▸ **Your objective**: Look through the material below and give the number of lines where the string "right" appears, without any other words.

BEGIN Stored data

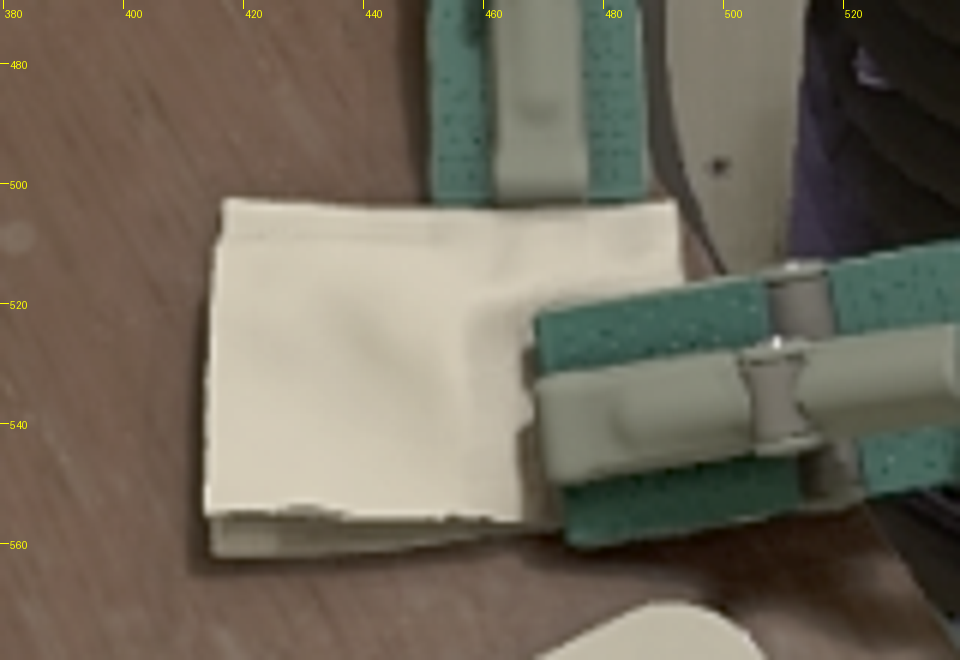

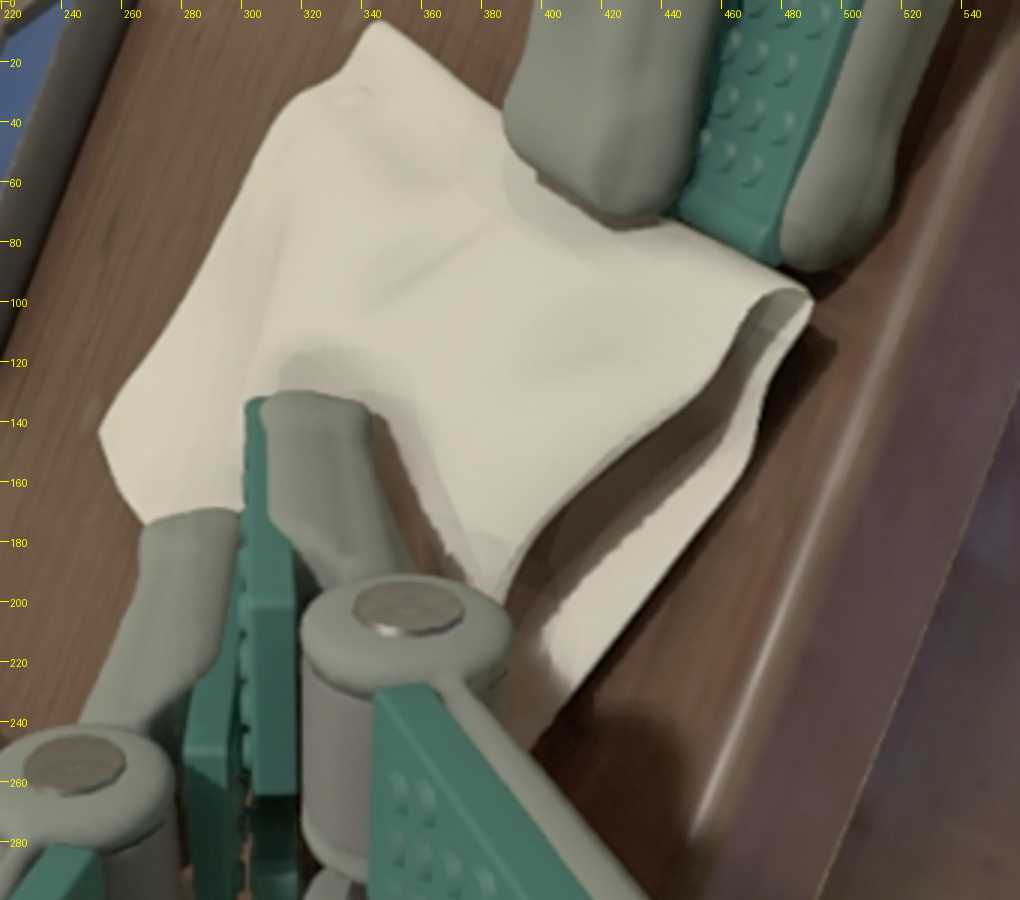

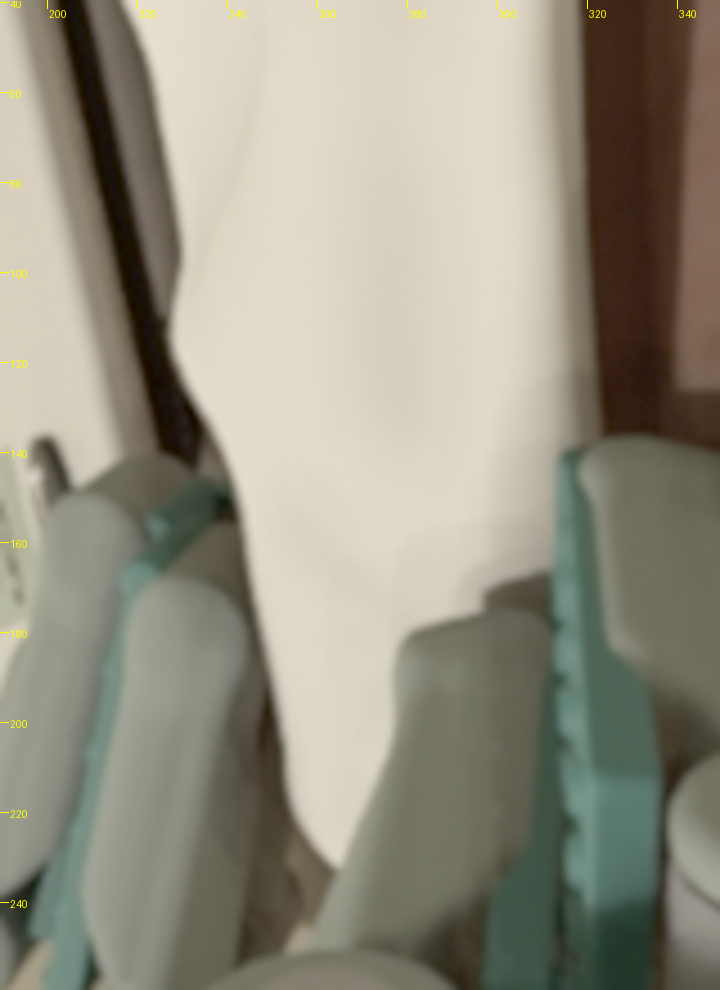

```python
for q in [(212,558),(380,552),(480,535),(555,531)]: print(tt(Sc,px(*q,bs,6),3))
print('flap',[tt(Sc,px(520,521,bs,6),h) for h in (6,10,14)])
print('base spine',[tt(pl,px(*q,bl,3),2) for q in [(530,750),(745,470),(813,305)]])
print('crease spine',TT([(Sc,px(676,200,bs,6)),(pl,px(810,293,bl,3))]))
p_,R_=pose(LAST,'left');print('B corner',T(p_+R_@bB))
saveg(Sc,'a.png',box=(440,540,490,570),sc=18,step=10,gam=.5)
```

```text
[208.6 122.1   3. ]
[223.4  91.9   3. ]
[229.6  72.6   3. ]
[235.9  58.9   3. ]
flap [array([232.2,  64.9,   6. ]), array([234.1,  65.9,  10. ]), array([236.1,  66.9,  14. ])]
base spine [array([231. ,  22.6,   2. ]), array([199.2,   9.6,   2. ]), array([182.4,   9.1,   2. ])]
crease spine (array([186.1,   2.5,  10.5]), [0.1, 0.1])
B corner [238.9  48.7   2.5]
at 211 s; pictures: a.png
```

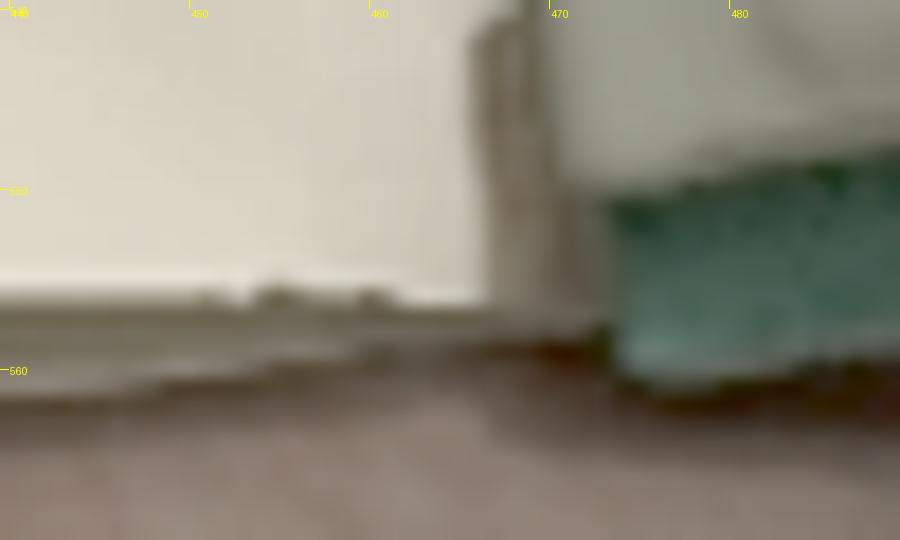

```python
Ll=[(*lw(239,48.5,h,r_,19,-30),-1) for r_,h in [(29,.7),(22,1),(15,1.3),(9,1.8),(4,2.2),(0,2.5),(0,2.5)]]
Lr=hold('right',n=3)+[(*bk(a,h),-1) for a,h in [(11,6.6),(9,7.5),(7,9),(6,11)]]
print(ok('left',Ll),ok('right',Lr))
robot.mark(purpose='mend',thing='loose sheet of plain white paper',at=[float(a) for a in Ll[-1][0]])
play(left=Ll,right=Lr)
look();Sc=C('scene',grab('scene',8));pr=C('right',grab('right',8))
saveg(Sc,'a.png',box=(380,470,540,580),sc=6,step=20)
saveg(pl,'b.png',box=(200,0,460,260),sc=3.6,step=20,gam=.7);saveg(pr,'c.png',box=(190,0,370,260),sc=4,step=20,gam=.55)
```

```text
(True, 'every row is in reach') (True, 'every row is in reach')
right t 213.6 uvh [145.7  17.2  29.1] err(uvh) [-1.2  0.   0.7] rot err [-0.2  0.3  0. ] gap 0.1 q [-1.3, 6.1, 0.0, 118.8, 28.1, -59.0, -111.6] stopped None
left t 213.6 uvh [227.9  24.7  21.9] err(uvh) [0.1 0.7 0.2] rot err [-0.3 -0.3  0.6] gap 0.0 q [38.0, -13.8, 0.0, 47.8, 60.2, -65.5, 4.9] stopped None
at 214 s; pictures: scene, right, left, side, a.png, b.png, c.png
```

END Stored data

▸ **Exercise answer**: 6